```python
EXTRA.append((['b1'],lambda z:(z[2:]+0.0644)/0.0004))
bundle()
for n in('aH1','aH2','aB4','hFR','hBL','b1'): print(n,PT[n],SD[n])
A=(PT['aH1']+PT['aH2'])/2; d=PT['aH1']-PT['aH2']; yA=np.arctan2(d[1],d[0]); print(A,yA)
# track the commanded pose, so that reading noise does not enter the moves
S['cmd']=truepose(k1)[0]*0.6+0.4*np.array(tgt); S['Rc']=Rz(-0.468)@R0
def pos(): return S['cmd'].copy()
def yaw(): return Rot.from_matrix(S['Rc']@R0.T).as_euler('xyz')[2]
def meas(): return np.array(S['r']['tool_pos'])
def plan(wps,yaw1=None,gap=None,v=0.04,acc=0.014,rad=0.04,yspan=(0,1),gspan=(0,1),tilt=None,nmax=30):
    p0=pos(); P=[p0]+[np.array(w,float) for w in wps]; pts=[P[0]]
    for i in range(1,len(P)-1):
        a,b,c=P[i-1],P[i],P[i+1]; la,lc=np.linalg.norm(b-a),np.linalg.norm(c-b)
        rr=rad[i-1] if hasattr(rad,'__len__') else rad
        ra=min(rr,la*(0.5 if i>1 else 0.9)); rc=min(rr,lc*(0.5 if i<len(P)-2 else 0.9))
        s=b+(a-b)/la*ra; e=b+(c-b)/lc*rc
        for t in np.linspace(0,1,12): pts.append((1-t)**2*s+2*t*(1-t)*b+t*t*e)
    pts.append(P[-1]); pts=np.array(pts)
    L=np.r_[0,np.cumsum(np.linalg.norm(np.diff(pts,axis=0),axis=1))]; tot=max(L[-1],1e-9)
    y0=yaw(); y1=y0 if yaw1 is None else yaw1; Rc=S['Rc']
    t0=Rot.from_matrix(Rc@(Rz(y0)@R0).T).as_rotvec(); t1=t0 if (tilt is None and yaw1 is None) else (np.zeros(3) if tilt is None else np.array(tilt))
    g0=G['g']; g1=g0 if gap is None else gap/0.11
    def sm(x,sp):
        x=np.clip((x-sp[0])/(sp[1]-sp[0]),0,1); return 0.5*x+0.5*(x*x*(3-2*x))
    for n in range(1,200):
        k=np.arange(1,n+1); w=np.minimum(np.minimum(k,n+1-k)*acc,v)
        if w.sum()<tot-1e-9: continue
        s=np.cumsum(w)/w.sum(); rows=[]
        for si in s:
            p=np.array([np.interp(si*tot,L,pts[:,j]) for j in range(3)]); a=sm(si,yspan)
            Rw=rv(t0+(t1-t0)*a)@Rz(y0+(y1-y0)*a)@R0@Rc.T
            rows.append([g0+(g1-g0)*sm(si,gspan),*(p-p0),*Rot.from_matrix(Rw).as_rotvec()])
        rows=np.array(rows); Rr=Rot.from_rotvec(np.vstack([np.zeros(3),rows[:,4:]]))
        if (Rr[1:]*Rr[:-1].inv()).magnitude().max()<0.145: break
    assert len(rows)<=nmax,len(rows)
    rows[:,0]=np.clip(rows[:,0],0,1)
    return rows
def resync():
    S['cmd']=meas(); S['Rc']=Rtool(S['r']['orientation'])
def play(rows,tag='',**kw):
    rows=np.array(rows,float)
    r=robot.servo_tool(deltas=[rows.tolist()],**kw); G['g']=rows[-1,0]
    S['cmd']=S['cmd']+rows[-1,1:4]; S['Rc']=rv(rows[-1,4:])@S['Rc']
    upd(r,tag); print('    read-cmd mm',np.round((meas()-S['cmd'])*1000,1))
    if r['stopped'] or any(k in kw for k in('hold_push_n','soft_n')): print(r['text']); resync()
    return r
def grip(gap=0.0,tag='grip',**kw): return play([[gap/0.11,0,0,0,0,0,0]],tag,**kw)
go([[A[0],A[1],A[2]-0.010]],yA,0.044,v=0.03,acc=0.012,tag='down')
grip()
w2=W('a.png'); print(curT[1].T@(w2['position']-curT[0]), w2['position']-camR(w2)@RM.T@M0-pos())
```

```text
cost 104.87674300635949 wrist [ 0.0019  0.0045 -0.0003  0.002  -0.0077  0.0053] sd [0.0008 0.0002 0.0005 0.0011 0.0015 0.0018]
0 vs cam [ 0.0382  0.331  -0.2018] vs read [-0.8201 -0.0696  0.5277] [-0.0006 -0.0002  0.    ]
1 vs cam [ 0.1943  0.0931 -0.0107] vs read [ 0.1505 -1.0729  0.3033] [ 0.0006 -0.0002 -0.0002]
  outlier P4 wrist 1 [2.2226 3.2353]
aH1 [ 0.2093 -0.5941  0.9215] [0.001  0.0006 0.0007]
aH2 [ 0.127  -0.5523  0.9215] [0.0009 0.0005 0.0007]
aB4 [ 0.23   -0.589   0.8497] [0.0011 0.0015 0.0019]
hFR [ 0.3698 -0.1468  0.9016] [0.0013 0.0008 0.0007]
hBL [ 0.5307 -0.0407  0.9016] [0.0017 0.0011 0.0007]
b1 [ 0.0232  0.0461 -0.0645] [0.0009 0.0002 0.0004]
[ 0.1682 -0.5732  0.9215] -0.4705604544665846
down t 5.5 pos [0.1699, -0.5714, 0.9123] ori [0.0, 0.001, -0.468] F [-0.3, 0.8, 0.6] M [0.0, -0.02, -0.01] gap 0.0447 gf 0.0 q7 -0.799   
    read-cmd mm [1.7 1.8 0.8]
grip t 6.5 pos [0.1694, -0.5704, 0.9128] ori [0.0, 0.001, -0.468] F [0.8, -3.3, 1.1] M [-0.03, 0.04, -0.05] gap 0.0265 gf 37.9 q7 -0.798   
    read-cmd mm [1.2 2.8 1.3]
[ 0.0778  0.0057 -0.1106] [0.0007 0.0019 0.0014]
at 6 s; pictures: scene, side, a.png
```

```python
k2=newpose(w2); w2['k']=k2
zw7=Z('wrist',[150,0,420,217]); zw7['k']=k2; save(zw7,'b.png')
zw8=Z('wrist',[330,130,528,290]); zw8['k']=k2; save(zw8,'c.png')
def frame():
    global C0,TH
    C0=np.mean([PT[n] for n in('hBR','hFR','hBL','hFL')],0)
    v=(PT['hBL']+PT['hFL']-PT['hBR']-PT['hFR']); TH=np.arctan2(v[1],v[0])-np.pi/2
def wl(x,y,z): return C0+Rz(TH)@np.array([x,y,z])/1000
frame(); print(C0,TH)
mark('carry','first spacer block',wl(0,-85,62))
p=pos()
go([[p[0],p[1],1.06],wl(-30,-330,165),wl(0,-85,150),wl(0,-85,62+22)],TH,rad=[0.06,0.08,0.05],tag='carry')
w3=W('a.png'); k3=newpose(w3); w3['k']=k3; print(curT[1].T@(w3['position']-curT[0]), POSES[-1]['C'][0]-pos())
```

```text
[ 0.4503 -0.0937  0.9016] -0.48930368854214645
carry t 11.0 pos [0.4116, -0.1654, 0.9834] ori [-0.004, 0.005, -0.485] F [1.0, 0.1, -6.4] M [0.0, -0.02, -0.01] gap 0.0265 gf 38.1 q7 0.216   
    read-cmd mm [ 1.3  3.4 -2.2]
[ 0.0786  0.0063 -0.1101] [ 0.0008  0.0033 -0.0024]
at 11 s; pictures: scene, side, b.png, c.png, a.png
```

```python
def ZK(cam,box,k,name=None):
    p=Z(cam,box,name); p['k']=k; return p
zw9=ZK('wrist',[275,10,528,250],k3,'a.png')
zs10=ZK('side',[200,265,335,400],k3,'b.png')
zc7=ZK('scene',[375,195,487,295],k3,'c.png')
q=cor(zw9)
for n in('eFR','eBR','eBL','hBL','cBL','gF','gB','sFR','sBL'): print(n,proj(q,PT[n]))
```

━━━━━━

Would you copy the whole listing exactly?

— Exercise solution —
```python
EXTRA.append((['b1'],lambda z:(z[2:]+0.0644)/0.0004))
bundle()
for n in('aH1','aH2','aB4','hFR','hBL','b1'): print(n,PT[n],SD[n])
A=(PT['aH1']+PT['aH2'])/2; d=PT['aH1']-PT['aH2']; yA=np.arctan2(d[1],d[0]); print(A,yA)
# track the commanded pose, so that reading noise does not enter the moves
S['cmd']=truepose(k1)[0]*0.6+0.4*np.array(tgt); S['Rc']=Rz(-0.468)@R0
def pos(): return S['cmd'].copy()
def yaw(): return Rot.from_matrix(S['Rc']@R0.T).as_euler('xyz')[2]
def meas(): return np.array(S['r']['tool_pos'])
def plan(wps,yaw1=None,gap=None,v=0.04,acc=0.014,rad=0.04,yspan=(0,1),gspan=(0,1),tilt=None,nmax=30):
    p0=pos(); P=[p0]+[np.array(w,float) for w in wps]; pts=[P[0]]
    for i in range(1,len(P)-1):
        a,b,c=P[i-1],P[i],P[i+1]; la,lc=np.linalg.norm(b-a),np.linalg.norm(c-b)
        rr=rad[i-1] if hasattr(rad,'__len__') else rad
        ra=min(rr,la*(0.5 if i>1 else 0.9)); rc=min(rr,lc*(0.5 if i<len(P)-2 else 0.9))
        s=b+(a-b)/la*ra; e=b+(c-b)/lc*rc
        for t in np.linspace(0,1,12): pts.append((1-t)**2*s+2*t*(1-t)*b+t*t*e)
    pts.append(P[-1]); pts=np.array(pts)
    L=np.r_[0,np.cumsum(np.linalg.norm(np.diff(pts,axis=0),axis=1))]; tot=max(L[-1],1e-9)
    y0=yaw(); y1=y0 if yaw1 is None else yaw1; Rc=S['Rc']
    t0=Rot.from_matrix(Rc@(Rz(y0)@R0).T).as_rotvec(); t1=t0 if (tilt is None and yaw1 is None) else (np.zeros(3) if tilt is None else np.array(tilt))
    g0=G['g']; g1=g0 if gap is None else gap/0.11
    def sm(x,sp):
        x=np.clip((x-sp[0])/(sp[1]-sp[0]),0,1); return 0.5*x+0.5*(x*x*(3-2*x))
    for n in range(1,200):
        k=np.arange(1,n+1); w=np.minimum(np.minimum(k,n+1-k)*acc,v)
        if w.sum()<tot-1e-9: continue
        s=np.cumsum(w)/w.sum(); rows=[]
        for si in s:
            p=np.array([np.interp(si*tot,L,pts[:,j]) for j in range(3)]); a=sm(si,yspan)
            Rw=rv(t0+(t1-t0)*a)@Rz(y0+(y1-y0)*a)@R0@Rc.T
            rows.append([g0+(g1-g0)*sm(si,gspan),*(p-p0),*Rot.from_matrix(Rw).as_rotvec()])
        rows=np.array(rows); Rr=Rot.from_rotvec(np.vstack([np.zeros(3),rows[:,4:]]))
        if (Rr[1:]*Rr[:-1].inv()).magnitude().max()<0.145: break
    assert len(rows)<=nmax,len(rows)
    rows[:,0]=np.clip(rows[:,0],0,1)
    return rows
def resync():
    S['cmd']=meas(); S['Rc']=Rtool(S['r']['orientation'])
def play(rows,tag='',**kw):
    rows=np.array(rows,float)
    r=robot.servo_tool(deltas=[rows.tolist()],**kw); G['g']=rows[-1,0]
    S['cmd']=S['cmd']+rows[-1,1:4]; S['Rc']=rv(rows[-1,4:])@S['Rc']
    upd(r,tag); print('    read-cmd mm',np.round((meas()-S['cmd'])*1000,1))
    if r['stopped'] or any(k in kw for k in('hold_push_n','soft_n')): print(r['text']); resync()
    return r
def grip(gap=0.0,tag='grip',**kw): return play([[gap/0.11,0,0,0,0,0,0]],tag,**kw)
go([[A[0],A[1],A[2]-0.010]],yA,0.044,v=0.03,acc=0.012,tag='down')
grip()
w2=W('a.png'); print(curT[1].T@(w2['position']-curT[0]), w2['position']-camR(w2)@RM.T@M0-pos())
```

```text
cost 104.87674300635949 wrist [ 0.0019  0.0045 -0.0003  0.002  -0.0077  0.0053] sd [0.0008 0.0002 0.0005 0.0011 0.0015 0.0018]
0 vs cam [ 0.0382  0.331  -0.2018] vs read [-0.8201 -0.0696  0.5277] [-0.0006 -0.0002  0.    ]
1 vs cam [ 0.1943  0.0931 -0.0107] vs read [ 0.1505 -1.0729  0.3033] [ 0.0006 -0.0002 -0.0002]
  outlier P4 wrist 1 [2.2226 3.2353]
aH1 [ 0.2093 -0.5941  0.9215] [0.001  0.0006 0.0007]
aH2 [ 0.127  -0.5523  0.9215] [0.0009 0.0005 0.0007]
aB4 [ 0.23   -0.589   0.8497] [0.0011 0.0015 0.0019]
hFR [ 0.3698 -0.1468  0.9016] [0.0013 0.0008 0.0007]
hBL [ 0.5307 -0.0407  0.9016] [0.0017 0.0011 0.0007]
b1 [ 0.0232  0.0461 -0.0645] [0.0009 0.0002 0.0004]
[ 0.1682 -0.5732  0.9215] -0.4705604544665846
down t 5.5 pos [0.1699, -0.5714, 0.9123] ori [0.0, 0.001, -0.468] F [-0.3, 0.8, 0.6] M [0.0, -0.02, -0.01] gap 0.0447 gf 0.0 q7 -0.799   
    read-cmd mm [1.7 1.8 0.8]
grip t 6.5 pos [0.1694, -0.5704, 0.9128] ori [0.0, 0.001, -0.468] F [0.8, -3.3, 1.1] M [-0.03, 0.04, -0.05] gap 0.0265 gf 37.9 q7 -0.798   
    read-cmd mm [1.2 2.8 1.3]
[ 0.0778  0.0057 -0.1106] [0.0007 0.0019 0.0014]
at 6 s; pictures: scene, side, a.png
```

```python
k2=newpose(w2); w2['k']=k2
zw7=Z('wrist',[150,0,420,217]); zw7['k']=k2; save(zw7,'b.png')
zw8=Z('wrist',[330,130,528,290]); zw8['k']=k2; save(zw8,'c.png')
def frame():
    global C0,TH
    C0=np.mean([PT[n] for n in('hBR','hFR','hBL','hFL')],0)
    v=(PT['hBL']+PT['hFL']-PT['hBR']-PT['hFR']); TH=np.arctan2(v[1],v[0])-np.pi/2
def wl(x,y,z): return C0+Rz(TH)@np.array([x,y,z])/1000
frame(); print(C0,TH)
mark('carry','first spacer block',wl(0,-85,62))
p=pos()
go([[p[0],p[1],1.06],wl(-30,-330,165),wl(0,-85,150),wl(0,-85,62+22)],TH,rad=[0.06,0.08,0.05],tag='carry')
w3=W('a.png'); k3=newpose(w3); w3['k']=k3; print(curT[1].T@(w3['position']-curT[0]), POSES[-1]['C'][0]-pos())
```

```text
[ 0.4503 -0.0937  0.9016] -0.48930368854214645
carry t 11.0 pos [0.4116, -0.1654, 0.9834] ori [-0.004, 0.005, -0.485] F [1.0, 0.1, -6.4] M [0.0, -0.02, -0.01] gap 0.0265 gf 38.1 q7 0.216   
    read-cmd mm [ 1.3  3.4 -2.2]
[ 0.0786  0.0063 -0.1101] [ 0.0008  0.0033 -0.0024]
at 11 s; pictures: scene, side, b.png, c.png, a.png
```

```python
def ZK(cam,box,k,name=None):
    p=Z(cam,box,name); p['k']=k; return p
zw9=ZK('wrist',[275,10,528,250],k3,'a.png')
zs10=ZK('side',[200,265,335,400],k3,'b.png')
zc7=ZK('scene',[375,195,487,295],k3,'c.png')
q=cor(zw9)
for n in('eFR','eBR','eBL','hBL','cBL','gF','gB','sFR','sBL'): print(n,proj(q,PT[n]))
```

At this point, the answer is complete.